All training and encryption processes were carried out using Google Colab Pro with TPU for accelerated computation.
The system was evaluated using standard cryptographic and image processing metrics:
Metric | GAN + XOR | WGAN-GP + ACM + XOR |
---|---|---|
NPCR | ~78% | 99.5% |
UACI | Moderate | High |
MSE | Higher deviation | Lower |
SSIM | ~0.61 | ~0.92 |
Correlation | Strong | Minimal/None |
Key Observations:
- WGAN-GP produced high-entropy keys that outperformed traditional GAN-generated keys.
- Histogram plots confirmed uniform distribution of key values, supporting randomness.
- Ciphertext exhibited significantly reduced correlation between adjacent pixels.
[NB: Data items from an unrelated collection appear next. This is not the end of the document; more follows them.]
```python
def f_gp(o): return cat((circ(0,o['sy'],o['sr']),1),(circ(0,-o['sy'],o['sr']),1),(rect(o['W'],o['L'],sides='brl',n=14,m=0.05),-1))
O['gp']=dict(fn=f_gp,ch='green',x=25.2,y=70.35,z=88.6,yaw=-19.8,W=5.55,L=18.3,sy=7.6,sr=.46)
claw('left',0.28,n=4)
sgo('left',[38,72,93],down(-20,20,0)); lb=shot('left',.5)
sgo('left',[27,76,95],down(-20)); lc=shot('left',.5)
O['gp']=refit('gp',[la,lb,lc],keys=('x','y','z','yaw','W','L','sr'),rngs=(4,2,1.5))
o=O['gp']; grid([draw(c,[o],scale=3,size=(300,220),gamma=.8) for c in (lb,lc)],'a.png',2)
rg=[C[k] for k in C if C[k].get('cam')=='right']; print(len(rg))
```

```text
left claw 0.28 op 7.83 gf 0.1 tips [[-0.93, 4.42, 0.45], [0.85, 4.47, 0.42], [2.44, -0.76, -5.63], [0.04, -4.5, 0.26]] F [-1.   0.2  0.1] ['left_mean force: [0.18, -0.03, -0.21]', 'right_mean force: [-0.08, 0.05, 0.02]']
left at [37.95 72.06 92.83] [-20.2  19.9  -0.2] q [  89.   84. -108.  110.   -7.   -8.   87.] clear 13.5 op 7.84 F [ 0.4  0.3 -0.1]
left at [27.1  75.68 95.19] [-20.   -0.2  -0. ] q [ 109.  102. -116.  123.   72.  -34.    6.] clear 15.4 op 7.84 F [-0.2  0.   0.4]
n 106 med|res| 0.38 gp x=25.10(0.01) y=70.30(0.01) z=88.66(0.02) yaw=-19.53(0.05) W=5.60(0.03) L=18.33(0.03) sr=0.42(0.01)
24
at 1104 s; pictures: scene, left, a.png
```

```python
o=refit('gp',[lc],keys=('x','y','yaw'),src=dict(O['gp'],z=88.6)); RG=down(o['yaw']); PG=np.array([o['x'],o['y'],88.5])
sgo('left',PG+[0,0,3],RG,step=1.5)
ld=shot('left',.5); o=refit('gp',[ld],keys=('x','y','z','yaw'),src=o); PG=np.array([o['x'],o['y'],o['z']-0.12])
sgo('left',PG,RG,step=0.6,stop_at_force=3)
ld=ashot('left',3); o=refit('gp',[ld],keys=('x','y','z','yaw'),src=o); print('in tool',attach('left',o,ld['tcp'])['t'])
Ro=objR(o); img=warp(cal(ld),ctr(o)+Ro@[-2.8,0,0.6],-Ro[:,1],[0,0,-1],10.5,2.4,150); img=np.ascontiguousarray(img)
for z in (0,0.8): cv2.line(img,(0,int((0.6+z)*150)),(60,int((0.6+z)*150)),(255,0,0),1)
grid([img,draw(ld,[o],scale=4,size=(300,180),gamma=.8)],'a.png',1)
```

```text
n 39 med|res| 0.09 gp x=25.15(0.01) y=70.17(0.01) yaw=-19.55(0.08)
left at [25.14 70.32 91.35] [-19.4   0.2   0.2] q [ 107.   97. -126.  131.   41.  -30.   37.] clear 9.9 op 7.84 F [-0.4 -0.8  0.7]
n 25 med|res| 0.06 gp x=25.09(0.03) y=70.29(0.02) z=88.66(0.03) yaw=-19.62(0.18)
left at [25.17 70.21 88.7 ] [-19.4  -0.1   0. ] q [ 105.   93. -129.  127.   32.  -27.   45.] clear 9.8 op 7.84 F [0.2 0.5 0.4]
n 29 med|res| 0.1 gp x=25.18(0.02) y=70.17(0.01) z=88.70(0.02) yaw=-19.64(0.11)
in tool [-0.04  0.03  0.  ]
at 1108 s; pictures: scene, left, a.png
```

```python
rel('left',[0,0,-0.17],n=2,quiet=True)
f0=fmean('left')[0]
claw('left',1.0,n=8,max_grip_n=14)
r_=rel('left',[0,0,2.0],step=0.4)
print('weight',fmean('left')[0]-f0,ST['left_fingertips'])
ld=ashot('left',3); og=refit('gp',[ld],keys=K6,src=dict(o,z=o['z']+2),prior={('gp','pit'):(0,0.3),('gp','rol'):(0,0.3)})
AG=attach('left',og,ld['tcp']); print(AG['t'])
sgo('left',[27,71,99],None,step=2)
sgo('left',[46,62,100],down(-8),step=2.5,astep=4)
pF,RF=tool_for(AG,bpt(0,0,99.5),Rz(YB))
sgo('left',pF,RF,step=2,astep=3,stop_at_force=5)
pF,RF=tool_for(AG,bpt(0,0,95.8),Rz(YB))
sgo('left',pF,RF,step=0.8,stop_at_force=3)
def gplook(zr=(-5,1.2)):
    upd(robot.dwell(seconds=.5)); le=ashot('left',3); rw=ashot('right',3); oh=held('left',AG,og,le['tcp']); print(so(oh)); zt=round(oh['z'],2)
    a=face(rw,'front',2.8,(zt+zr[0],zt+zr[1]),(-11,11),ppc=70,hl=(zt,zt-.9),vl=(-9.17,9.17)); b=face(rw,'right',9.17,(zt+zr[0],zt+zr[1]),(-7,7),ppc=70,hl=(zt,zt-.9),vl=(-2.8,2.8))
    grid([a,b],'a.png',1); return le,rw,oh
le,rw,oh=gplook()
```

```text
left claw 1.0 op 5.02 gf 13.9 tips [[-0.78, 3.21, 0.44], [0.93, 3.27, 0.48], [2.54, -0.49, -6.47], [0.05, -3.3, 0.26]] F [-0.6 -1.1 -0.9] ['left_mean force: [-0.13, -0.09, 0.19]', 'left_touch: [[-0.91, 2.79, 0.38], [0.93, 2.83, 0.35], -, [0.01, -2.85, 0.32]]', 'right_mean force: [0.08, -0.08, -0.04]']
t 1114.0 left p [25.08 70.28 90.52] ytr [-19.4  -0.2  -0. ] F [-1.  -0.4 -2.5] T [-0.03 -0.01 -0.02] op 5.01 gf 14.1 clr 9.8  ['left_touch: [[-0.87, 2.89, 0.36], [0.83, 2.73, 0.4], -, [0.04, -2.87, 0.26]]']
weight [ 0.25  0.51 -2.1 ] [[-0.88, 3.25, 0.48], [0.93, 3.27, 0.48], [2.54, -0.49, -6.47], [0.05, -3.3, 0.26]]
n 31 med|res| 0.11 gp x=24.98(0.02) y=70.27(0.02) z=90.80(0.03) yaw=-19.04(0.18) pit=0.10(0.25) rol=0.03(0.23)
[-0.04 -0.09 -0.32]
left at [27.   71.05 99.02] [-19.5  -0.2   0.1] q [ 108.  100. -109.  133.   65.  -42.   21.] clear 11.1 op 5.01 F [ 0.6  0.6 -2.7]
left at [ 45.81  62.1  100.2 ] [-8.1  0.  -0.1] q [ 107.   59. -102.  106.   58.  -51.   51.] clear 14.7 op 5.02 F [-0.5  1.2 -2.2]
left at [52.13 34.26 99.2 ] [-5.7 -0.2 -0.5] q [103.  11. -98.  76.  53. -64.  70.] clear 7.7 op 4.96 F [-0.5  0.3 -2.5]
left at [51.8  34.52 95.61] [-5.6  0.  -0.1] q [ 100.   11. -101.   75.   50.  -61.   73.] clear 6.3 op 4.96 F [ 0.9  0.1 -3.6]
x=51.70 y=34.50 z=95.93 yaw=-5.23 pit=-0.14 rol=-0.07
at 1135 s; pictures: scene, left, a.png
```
- The model avoided common pitfalls like mode collapse and overfitting.
Overall, the model demonstrates superior cryptographic reliability, efficiency, and practical applicability for secure medical image encryption.
- Malarvannan M (2022503011)
- Maanasa Prathap Chander (2022503065)
- Kalaidharun R (2022503009)
Guided by: Dr. R. Kathiroli, Assistant Professor, Dept of Computer Technology, MIT, Anna University
- Improve robustness by training further epochs.
- Prepare for conference paper submission.
- Extend support to multiple medical modalities and key-image mapping techniques.
This project is for academic purposes under Anna University and is not licensed for commercial use unless specified.